Sandra Demers se souvient encore de l’horreur de ce moment. Trois mois après avoir enterré son père, Gary Essery, elle a reçu un appel du Service des coroners de la Colombie-Britannique avec une nouvelle qui allait bouleverser son deuil : ils avaient toujours le cerveau de son père.
« J’étais complètement sous le choc », m’a confié Demers lors de notre entretien à son domicile de l’île de Vancouver. « Comment peut-on oublier le cerveau de quelqu’un ? Comment peut-on remettre un corps sans toutes ses parties ? »
Cette révélation dévastatrice a maintenant poussé Demers à intenter une poursuite contre Island Health et le Service des coroners de la C.-B., alléguant négligence et détresse émotionnelle après que le corps de son père ait été remis pour l’enterrement sans son cerveau suite à une autopsie.
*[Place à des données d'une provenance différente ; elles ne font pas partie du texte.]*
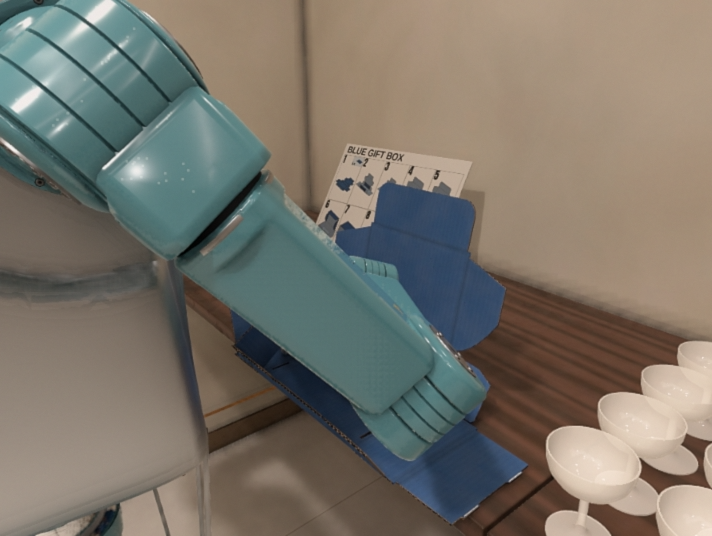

J’ai examiné le document juridique de 27 pages soumis à la Cour suprême de la C.-B. Le document détaille comment Essery, 73 ans, est décédé en novembre 2022 à l’Hôpital régional général de Nanaimo après une maladie soudaine. Selon la procédure standard dans les cas où la cause du décès n’était pas immédiatement évidente, son corps a été transféré au coroner pour examen.
La poursuite affirme que le cerveau a été retiré pendant l’autopsie mais conservé par inadvertance lorsque le reste de la dépouille d’Essery a été remis à la maison funéraire. Les pathologistes de l’hôpital ont préservé l’organe pour des examens supplémentaires, mais ont omis d’en informer la famille ou d’assurer son retour avant l’inhumation.
Dre Erin Noste, une pathologiste judiciaire non impliquée dans l’affaire, a expliqué que la conservation du cerveau est parfois nécessaire. « Dans certains décès, le cerveau nécessite un examen spécialisé qui prend des jours ou des semaines de plus que l’autopsie standard », a-t-elle dit. « Mais il devrait toujours y avoir une communication claire avec les familles concernant ce processus. »
Les directives du Service des coroners de la C.-B., disponibles sur leur site Web, précisent que les familles doivent être informées lorsque des organes sont conservés et qu’elles doivent recevoir des options concernant leur disposition éventuelle. Ces protocoles semblent ne pas avoir été suivis dans le cas d’Essery.
Pour Demers, l’impact va au-delà de l’échec procédural. « Nous avons tenu une cérémonie d’inhumation traditionnelle. Le corps de mon père était censé être entier », a-t-elle dit en essuyant ses larmes. « Maintenant je vis en sachant qu’il est enterré incomplet. »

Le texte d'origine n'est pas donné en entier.